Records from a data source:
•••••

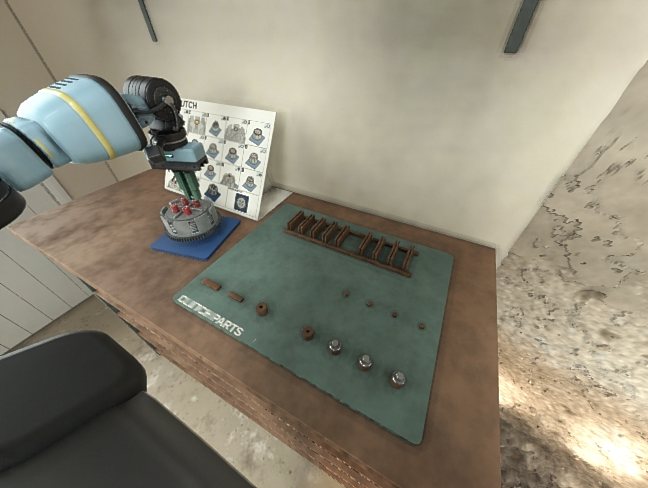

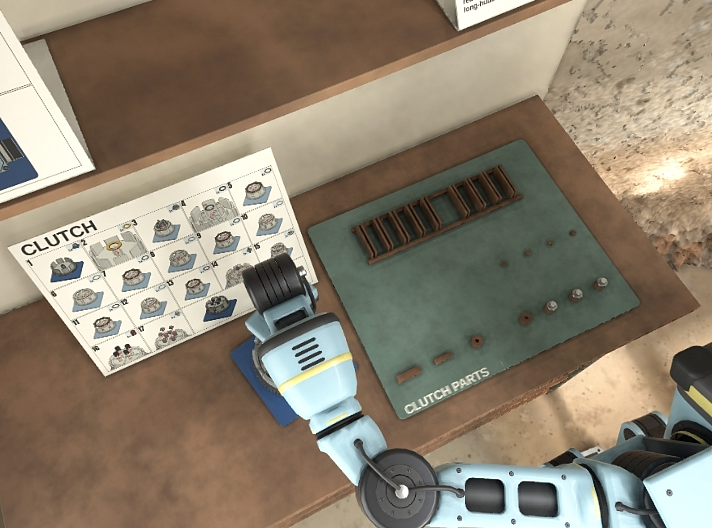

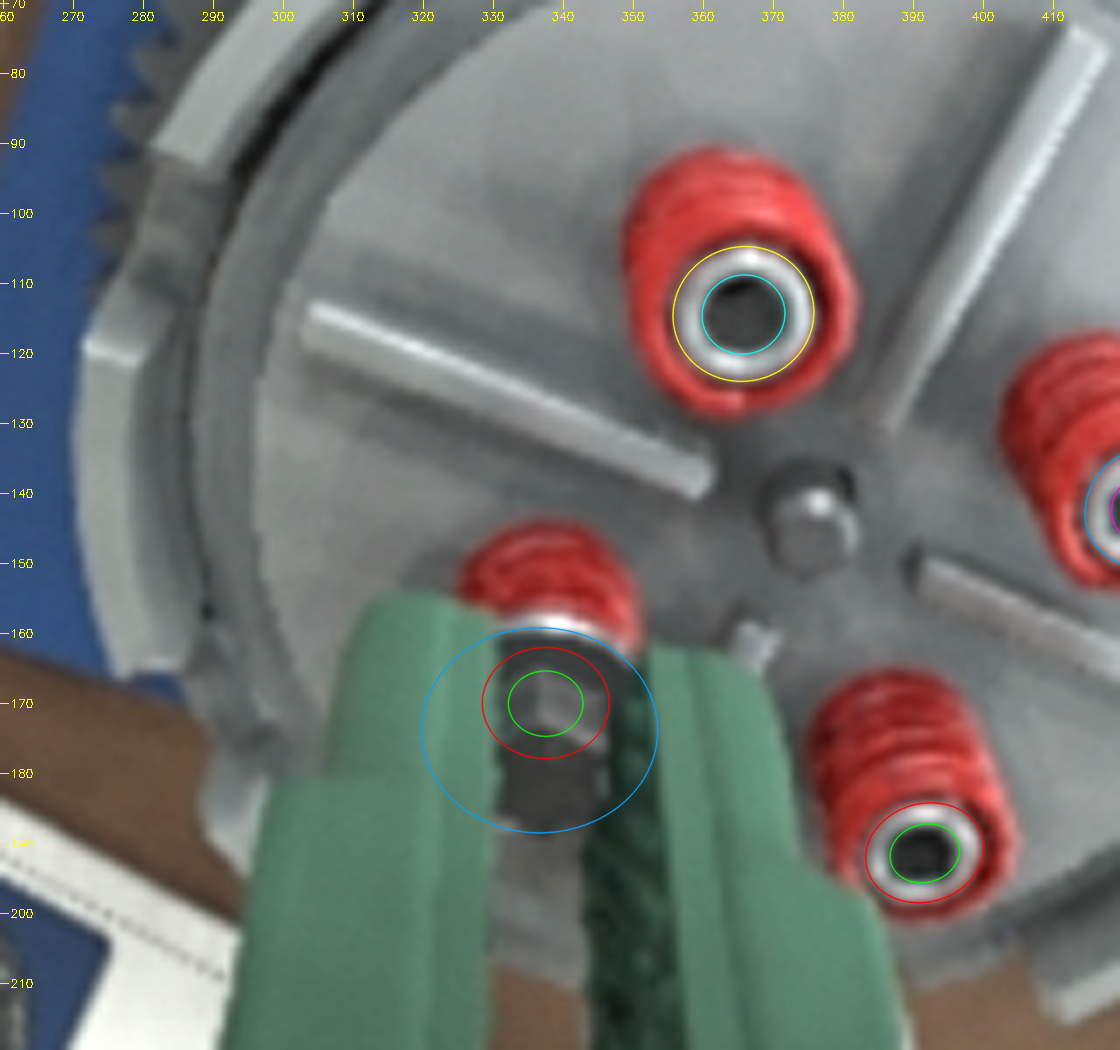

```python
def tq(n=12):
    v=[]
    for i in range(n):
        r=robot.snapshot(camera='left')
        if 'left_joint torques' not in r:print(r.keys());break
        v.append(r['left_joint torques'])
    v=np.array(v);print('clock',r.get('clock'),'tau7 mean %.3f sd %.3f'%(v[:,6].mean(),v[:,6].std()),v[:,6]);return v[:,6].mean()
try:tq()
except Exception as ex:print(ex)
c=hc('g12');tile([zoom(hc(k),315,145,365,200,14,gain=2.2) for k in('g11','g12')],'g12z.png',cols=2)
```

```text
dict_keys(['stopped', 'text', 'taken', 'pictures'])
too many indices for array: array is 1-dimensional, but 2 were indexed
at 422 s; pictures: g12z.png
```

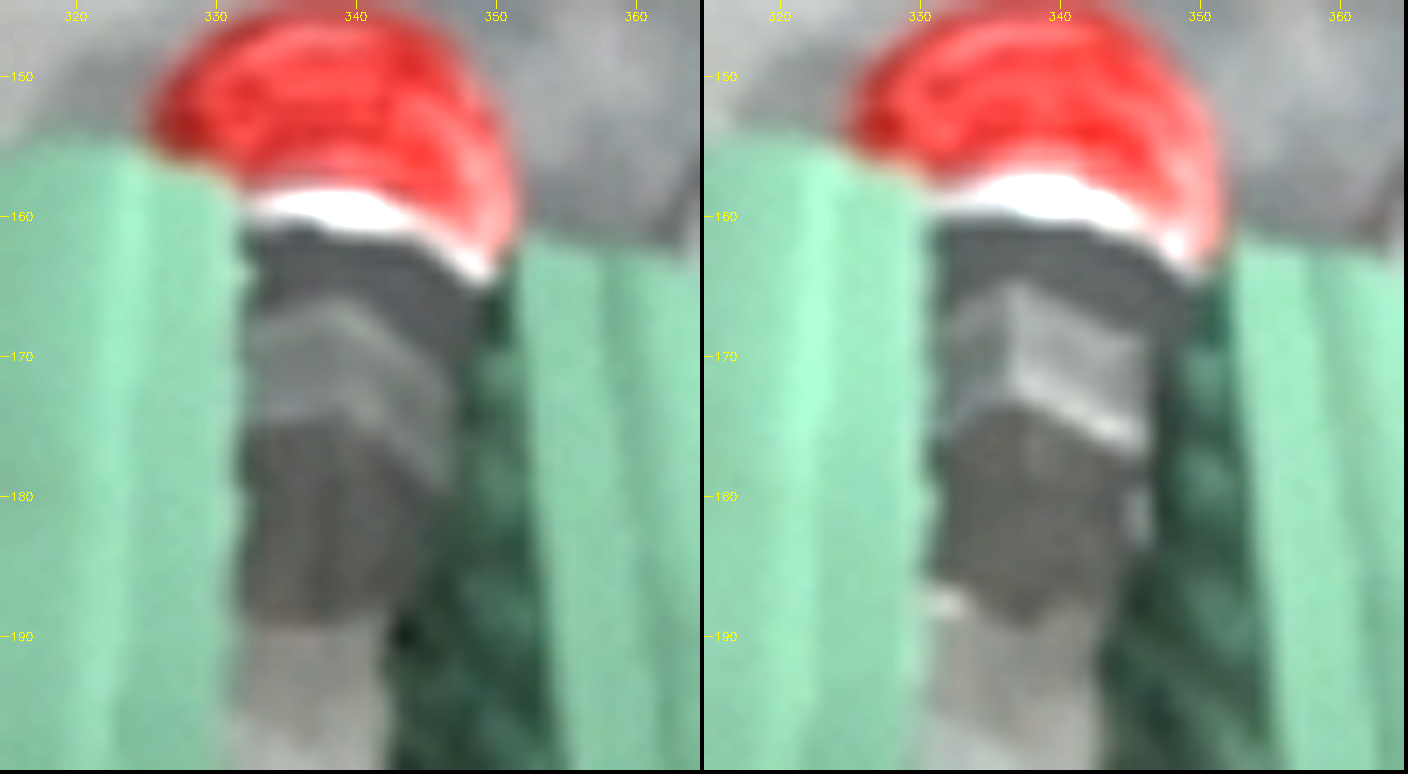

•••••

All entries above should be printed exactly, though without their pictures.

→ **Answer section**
```python
def tq(n=12):
    v=[]
    for i in range(n):
        r=robot.snapshot(camera='left')
        if 'left_joint torques' not in r:print(r.keys());break
        v.append(r['left_joint torques'])
    v=np.array(v);print('clock',r.get('clock'),'tau7 mean %.3f sd %.3f'%(v[:,6].mean(),v[:,6].std()),v[:,6]);return v[:,6].mean()
try:tq()
except Exception as ex:print(ex)
c=hc('g12');tile([zoom(hc(k),315,145,365,200,14,gain=2.2) for k in('g11','g12')],'g12z.png',cols=2)
```

```text
dict_keys(['stopped', 'text', 'taken', 'pictures'])
too many indices for array: array is 1-dimensional, but 2 were indexed
at 422 s; pictures: g12z.png
```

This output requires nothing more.